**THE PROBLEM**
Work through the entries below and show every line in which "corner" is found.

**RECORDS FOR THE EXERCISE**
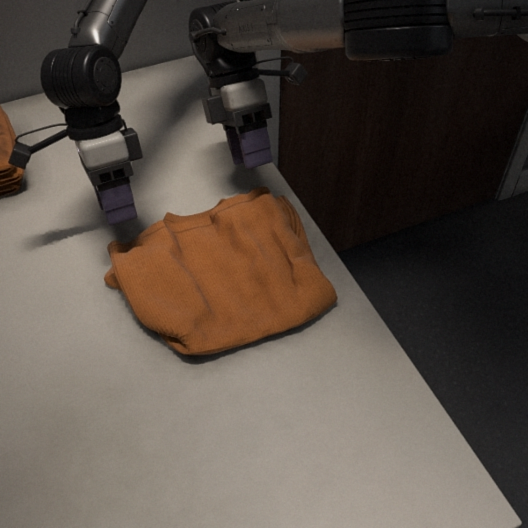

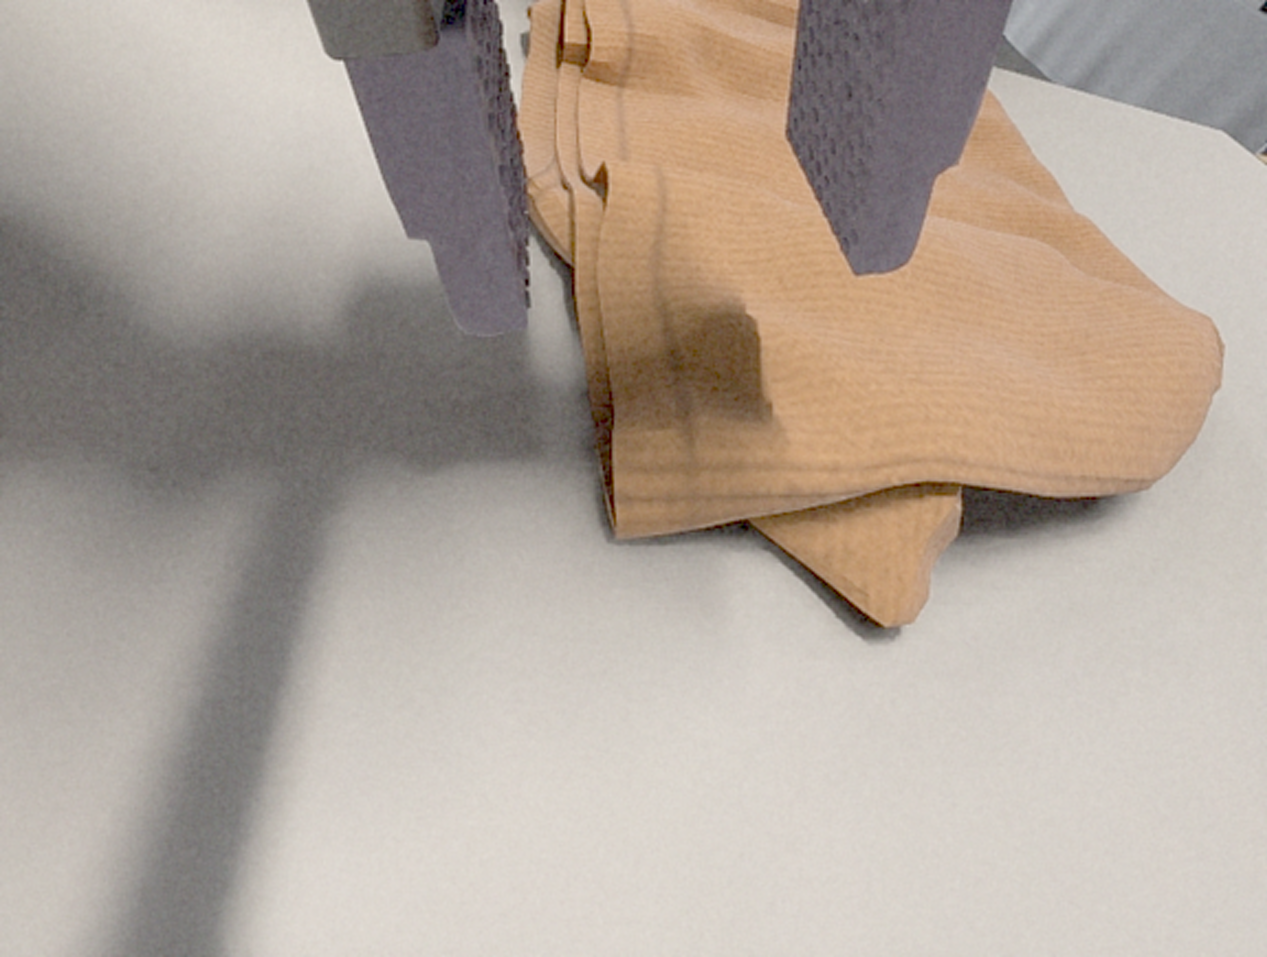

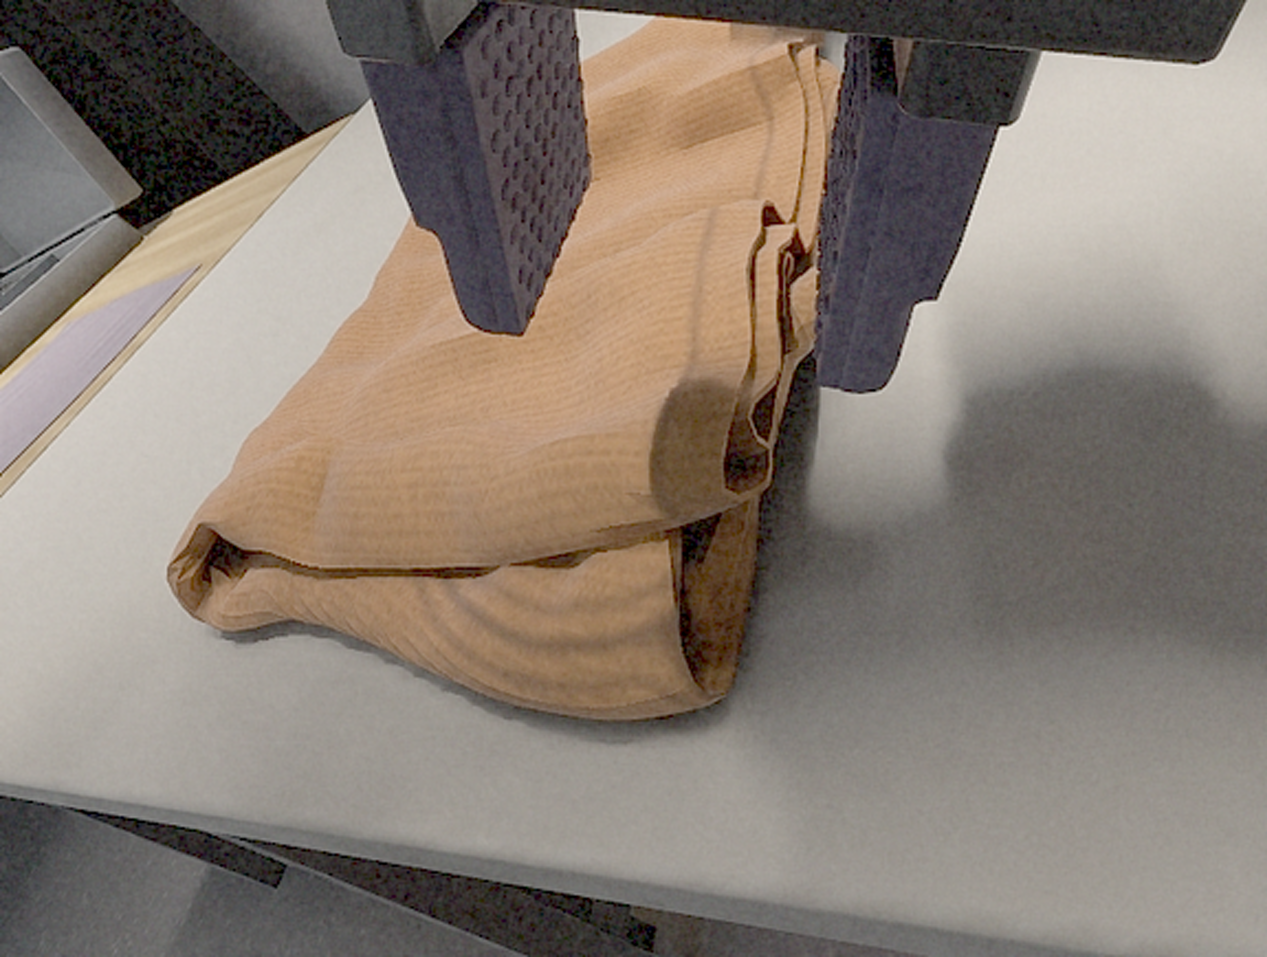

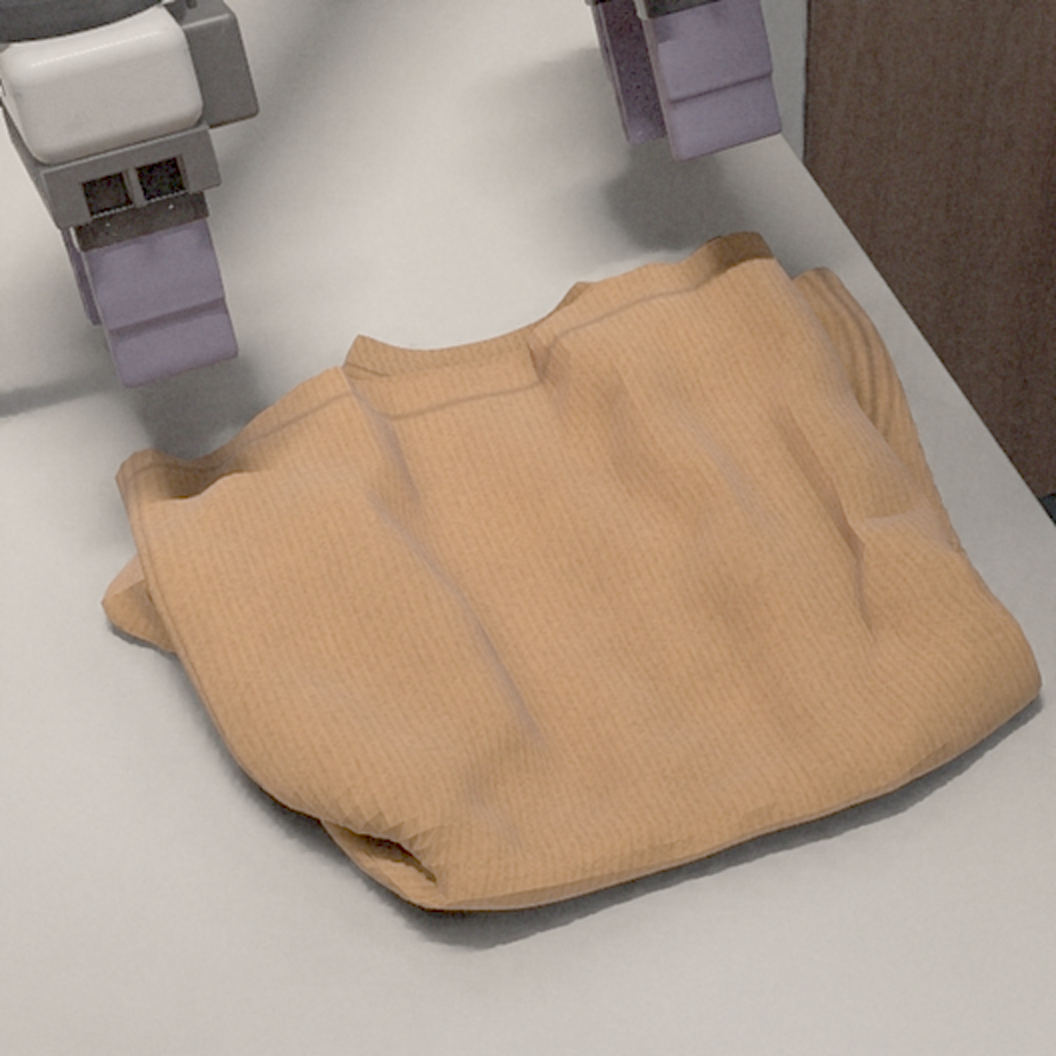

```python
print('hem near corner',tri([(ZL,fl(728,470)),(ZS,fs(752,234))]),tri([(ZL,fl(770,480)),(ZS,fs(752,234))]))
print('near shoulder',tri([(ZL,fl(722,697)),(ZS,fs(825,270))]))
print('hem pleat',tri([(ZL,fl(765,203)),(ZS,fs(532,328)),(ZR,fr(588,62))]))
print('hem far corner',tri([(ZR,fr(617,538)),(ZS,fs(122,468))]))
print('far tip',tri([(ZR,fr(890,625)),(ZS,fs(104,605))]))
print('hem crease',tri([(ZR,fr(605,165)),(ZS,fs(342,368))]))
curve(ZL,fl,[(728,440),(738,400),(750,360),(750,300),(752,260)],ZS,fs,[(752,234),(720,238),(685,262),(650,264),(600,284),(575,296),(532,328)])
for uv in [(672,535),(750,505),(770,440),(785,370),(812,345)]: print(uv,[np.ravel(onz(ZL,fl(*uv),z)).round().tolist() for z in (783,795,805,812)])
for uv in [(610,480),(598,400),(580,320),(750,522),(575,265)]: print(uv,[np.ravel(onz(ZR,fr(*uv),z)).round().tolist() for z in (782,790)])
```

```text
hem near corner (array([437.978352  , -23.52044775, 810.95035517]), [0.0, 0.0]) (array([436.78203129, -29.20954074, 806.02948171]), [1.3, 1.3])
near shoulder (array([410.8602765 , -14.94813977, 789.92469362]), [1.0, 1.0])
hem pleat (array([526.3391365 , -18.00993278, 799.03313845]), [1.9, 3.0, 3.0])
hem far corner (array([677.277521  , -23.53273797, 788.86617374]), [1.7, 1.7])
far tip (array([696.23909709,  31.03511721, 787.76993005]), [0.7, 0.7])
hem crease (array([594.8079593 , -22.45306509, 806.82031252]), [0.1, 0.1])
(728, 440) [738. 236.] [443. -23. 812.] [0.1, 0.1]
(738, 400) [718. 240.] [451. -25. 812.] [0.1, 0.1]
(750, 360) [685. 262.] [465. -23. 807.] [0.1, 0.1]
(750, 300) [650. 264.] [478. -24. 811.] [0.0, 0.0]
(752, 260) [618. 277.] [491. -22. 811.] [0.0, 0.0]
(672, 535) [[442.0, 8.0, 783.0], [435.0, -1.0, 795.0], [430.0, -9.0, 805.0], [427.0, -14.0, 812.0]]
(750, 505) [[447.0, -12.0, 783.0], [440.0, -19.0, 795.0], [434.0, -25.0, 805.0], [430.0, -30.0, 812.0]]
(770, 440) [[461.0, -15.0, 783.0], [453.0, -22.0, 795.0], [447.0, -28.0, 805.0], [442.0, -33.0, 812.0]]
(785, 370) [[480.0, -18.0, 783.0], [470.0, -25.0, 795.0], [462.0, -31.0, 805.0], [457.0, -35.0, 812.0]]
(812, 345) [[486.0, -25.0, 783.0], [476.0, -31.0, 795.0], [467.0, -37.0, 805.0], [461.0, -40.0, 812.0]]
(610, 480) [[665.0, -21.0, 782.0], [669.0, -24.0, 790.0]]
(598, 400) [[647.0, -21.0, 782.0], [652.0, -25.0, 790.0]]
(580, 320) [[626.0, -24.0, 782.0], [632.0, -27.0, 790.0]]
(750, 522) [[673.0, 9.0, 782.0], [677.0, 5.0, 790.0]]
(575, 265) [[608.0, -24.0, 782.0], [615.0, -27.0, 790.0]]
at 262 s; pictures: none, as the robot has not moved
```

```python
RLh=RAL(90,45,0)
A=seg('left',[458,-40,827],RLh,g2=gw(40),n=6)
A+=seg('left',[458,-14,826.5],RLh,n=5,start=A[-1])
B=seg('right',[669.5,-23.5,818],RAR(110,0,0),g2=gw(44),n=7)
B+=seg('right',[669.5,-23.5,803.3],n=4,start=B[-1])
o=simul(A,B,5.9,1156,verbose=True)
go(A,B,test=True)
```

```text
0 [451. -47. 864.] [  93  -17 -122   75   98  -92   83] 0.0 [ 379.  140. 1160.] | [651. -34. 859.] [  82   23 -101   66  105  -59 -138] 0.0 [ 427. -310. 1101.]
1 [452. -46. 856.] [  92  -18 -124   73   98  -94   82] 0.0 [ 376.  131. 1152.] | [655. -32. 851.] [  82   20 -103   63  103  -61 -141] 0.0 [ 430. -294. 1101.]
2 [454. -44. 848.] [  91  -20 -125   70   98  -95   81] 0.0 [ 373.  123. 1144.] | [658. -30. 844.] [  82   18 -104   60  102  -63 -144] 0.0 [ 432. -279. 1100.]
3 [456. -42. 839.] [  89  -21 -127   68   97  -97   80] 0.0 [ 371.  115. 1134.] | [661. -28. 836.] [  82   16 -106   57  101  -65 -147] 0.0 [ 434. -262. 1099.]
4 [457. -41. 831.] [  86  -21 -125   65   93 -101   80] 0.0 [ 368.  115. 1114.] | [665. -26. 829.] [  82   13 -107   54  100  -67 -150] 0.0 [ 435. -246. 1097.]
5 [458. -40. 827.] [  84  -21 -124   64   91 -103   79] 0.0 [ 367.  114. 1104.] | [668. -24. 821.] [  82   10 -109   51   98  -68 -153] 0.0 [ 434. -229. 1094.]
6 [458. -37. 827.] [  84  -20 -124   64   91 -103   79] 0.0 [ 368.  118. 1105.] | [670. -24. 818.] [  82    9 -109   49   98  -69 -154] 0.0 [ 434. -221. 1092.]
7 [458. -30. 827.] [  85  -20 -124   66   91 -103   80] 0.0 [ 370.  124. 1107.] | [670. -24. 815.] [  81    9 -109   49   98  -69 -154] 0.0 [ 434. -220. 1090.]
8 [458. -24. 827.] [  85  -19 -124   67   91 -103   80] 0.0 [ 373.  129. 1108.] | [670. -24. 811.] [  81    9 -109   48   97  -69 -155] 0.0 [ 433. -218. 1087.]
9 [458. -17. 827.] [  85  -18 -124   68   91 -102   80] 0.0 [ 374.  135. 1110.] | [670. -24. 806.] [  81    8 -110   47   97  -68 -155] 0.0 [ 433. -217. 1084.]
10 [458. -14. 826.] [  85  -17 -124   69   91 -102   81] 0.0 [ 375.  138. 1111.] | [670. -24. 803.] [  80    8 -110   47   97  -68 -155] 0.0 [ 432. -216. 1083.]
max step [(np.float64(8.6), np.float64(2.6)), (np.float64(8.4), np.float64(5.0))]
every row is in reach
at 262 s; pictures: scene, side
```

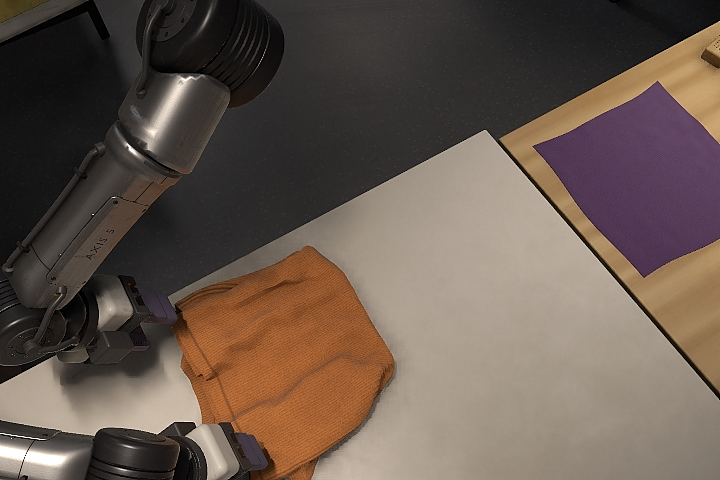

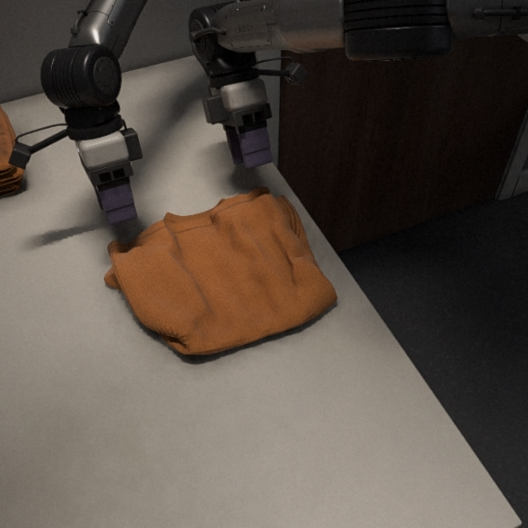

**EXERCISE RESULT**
print('hem near corner',tri([(ZL,fl(728,470)),(ZS,fs(752,234))]),tri([(ZL,fl(770,480)),(ZS,fs(752,234))]))
print('hem far corner',tri([(ZR,fr(617,538)),(ZS,fs(122,468))]))
hem near corner (array([437.978352  , -23.52044775, 810.95035517]), [0.0, 0.0]) (array([436.78203129, -29.20954074, 806.02948171]), [1.3, 1.3])
hem far corner (array([677.277521  , -23.53273797, 788.86617374]), [1.7, 1.7])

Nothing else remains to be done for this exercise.